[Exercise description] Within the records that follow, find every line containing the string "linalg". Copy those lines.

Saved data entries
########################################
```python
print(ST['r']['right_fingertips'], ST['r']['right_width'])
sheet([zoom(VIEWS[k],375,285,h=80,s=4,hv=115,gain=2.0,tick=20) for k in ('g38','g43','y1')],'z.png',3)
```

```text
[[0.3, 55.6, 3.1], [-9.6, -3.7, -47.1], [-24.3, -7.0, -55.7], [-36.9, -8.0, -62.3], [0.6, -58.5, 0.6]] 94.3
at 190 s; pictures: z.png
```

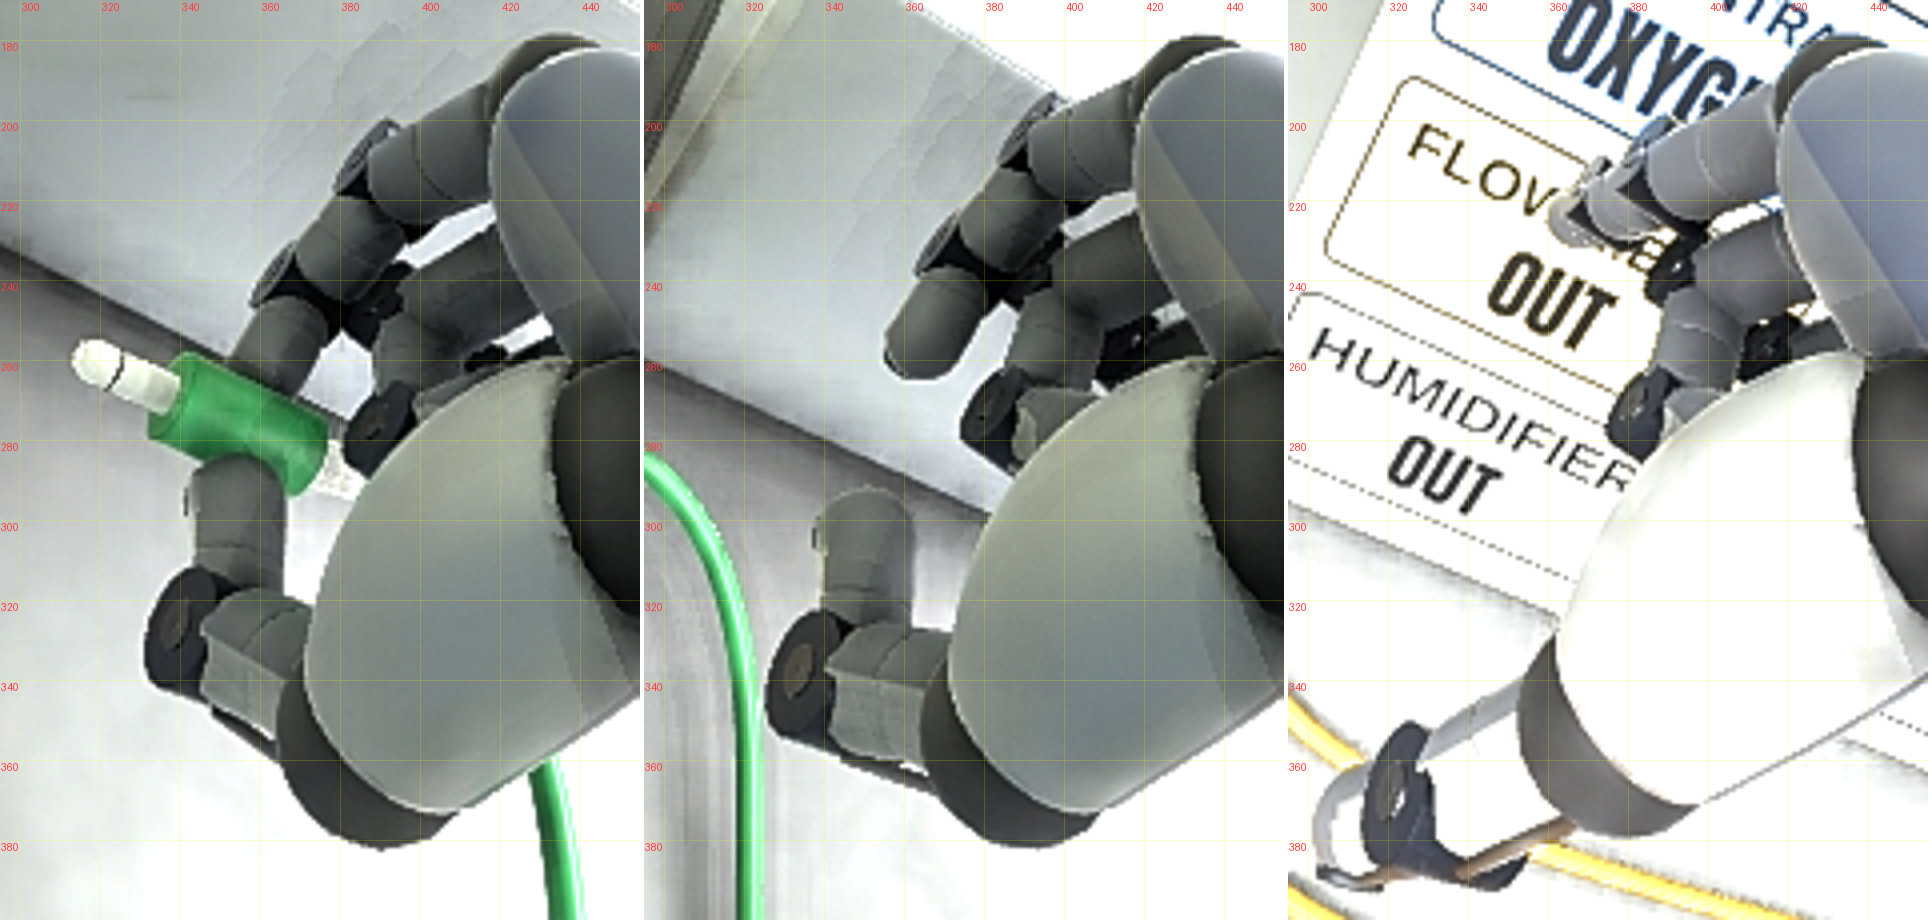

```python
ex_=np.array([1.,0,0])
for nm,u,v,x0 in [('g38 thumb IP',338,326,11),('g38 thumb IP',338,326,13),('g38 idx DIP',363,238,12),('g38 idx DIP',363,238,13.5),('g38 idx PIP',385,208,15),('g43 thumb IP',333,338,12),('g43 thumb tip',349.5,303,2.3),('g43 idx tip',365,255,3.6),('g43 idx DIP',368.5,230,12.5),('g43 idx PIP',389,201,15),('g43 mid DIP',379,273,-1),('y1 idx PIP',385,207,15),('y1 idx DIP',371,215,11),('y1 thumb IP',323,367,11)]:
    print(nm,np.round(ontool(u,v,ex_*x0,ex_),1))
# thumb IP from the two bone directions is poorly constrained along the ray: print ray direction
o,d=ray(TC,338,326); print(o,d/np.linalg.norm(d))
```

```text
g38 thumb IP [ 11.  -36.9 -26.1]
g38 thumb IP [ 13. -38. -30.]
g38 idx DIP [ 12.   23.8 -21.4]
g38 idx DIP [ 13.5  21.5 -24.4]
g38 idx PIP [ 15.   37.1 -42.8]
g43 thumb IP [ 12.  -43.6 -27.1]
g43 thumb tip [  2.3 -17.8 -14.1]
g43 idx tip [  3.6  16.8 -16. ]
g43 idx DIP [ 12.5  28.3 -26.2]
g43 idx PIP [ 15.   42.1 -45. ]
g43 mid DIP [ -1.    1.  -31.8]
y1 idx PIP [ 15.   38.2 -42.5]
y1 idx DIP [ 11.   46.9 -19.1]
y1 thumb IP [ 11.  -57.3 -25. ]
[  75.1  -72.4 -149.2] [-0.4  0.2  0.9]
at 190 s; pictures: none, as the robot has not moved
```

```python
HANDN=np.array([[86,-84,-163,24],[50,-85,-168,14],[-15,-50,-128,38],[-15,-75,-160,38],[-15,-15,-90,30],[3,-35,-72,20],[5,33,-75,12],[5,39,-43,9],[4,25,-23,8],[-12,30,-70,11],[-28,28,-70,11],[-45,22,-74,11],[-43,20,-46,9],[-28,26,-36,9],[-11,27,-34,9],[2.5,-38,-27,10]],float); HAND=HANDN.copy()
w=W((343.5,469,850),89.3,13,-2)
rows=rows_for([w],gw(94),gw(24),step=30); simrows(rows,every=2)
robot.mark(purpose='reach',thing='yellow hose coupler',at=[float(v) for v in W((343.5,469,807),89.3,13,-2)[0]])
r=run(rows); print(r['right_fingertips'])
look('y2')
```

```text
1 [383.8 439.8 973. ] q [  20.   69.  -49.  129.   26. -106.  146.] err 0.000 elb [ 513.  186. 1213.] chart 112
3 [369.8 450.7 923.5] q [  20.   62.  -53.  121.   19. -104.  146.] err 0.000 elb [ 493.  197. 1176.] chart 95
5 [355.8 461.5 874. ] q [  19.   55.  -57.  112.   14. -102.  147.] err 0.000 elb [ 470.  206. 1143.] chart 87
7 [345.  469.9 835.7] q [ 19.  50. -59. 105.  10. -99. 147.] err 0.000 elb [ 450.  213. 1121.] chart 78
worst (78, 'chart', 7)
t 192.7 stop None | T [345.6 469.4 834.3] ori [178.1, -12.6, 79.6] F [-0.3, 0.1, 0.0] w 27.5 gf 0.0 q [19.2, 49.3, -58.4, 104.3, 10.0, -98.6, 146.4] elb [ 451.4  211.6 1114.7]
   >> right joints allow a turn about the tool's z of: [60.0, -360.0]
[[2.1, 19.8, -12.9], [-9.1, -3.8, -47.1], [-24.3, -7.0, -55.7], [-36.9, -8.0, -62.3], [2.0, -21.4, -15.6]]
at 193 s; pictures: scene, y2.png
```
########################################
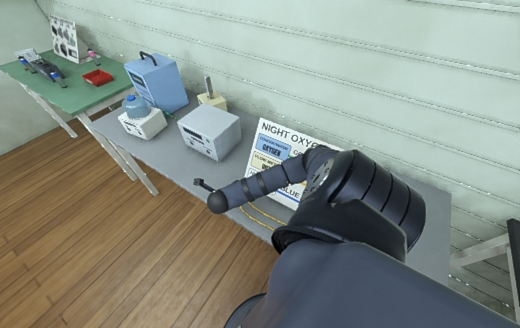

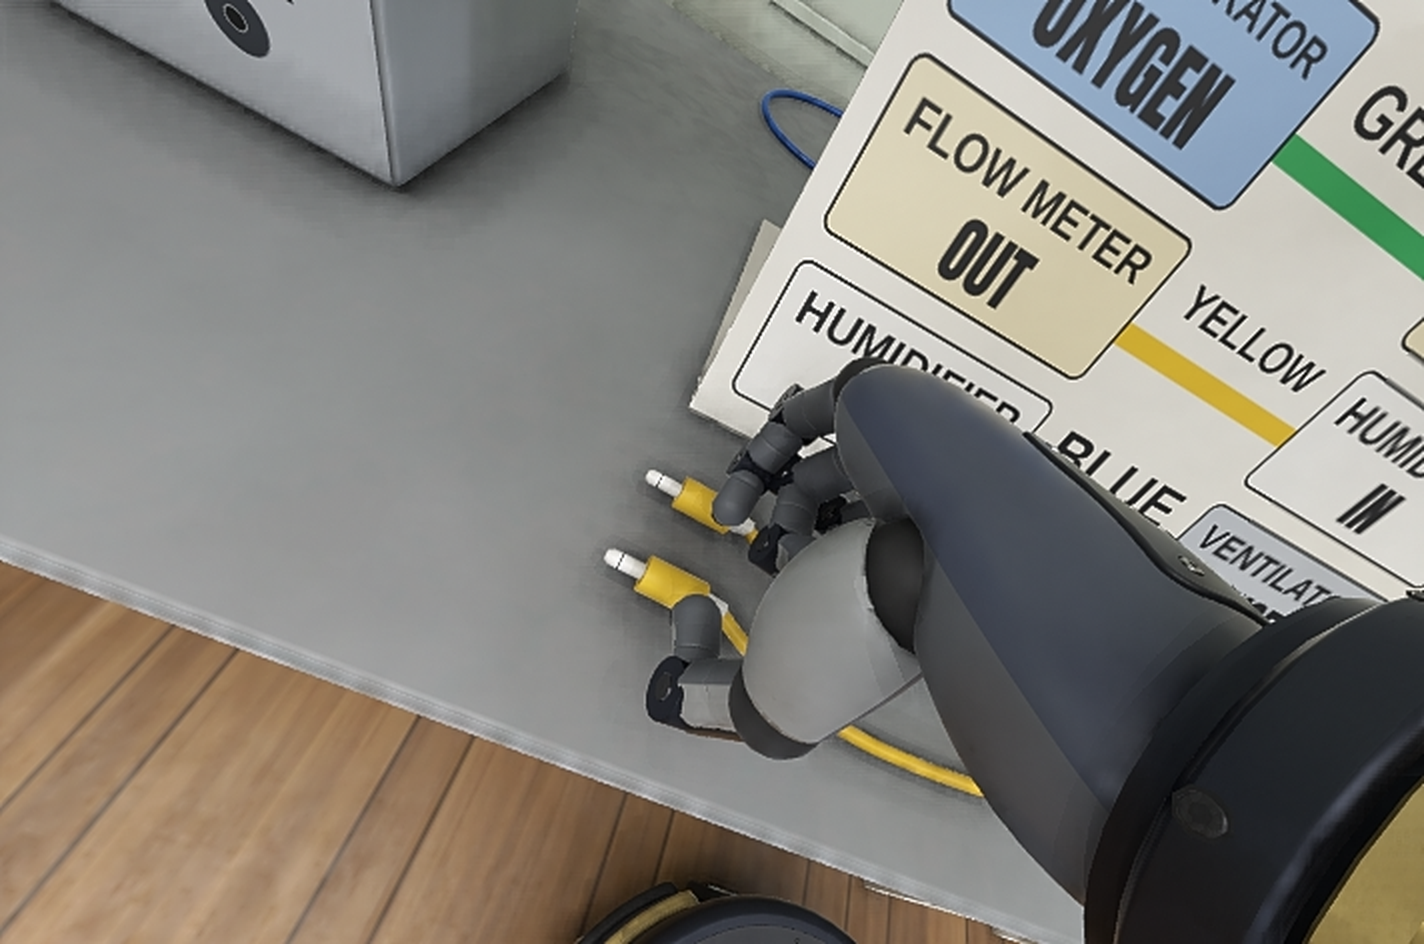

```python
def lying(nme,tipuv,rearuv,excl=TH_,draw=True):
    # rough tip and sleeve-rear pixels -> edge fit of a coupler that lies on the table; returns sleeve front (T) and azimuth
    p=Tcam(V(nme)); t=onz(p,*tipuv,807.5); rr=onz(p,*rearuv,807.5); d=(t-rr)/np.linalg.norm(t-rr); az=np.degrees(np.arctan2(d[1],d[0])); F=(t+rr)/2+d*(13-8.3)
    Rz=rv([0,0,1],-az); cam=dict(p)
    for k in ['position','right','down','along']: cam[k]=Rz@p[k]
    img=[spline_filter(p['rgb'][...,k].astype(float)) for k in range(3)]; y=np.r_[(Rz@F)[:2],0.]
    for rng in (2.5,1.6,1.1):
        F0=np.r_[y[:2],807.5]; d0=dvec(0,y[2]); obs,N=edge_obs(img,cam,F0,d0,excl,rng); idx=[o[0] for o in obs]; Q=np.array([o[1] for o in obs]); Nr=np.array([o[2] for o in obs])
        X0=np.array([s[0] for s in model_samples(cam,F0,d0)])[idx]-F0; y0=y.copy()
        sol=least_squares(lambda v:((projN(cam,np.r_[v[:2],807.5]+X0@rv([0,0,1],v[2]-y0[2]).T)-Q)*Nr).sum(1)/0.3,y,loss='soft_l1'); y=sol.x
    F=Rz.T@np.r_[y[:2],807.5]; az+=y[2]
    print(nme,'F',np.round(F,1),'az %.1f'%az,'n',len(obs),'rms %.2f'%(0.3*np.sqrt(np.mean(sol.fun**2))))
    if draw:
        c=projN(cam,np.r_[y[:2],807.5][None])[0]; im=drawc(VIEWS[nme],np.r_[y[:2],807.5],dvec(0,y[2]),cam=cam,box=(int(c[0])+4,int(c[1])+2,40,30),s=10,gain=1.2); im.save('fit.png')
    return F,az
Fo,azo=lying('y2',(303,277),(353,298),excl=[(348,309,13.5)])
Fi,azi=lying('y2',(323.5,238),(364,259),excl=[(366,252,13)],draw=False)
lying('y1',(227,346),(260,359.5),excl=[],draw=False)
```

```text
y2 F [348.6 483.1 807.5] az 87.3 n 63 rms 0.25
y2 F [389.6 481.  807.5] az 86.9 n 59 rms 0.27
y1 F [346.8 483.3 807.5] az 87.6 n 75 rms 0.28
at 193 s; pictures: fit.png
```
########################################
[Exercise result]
o,d=ray(TC,338,326); print(o,d/np.linalg.norm(d))
    p=Tcam(V(nme)); t=onz(p,*tipuv,807.5); rr=onz(p,*rearuv,807.5); d=(t-rr)/np.linalg.norm(t-rr); az=np.degrees(np.arctan2(d[1],d[0])); F=(t+rr)/2+d*(13-8.3)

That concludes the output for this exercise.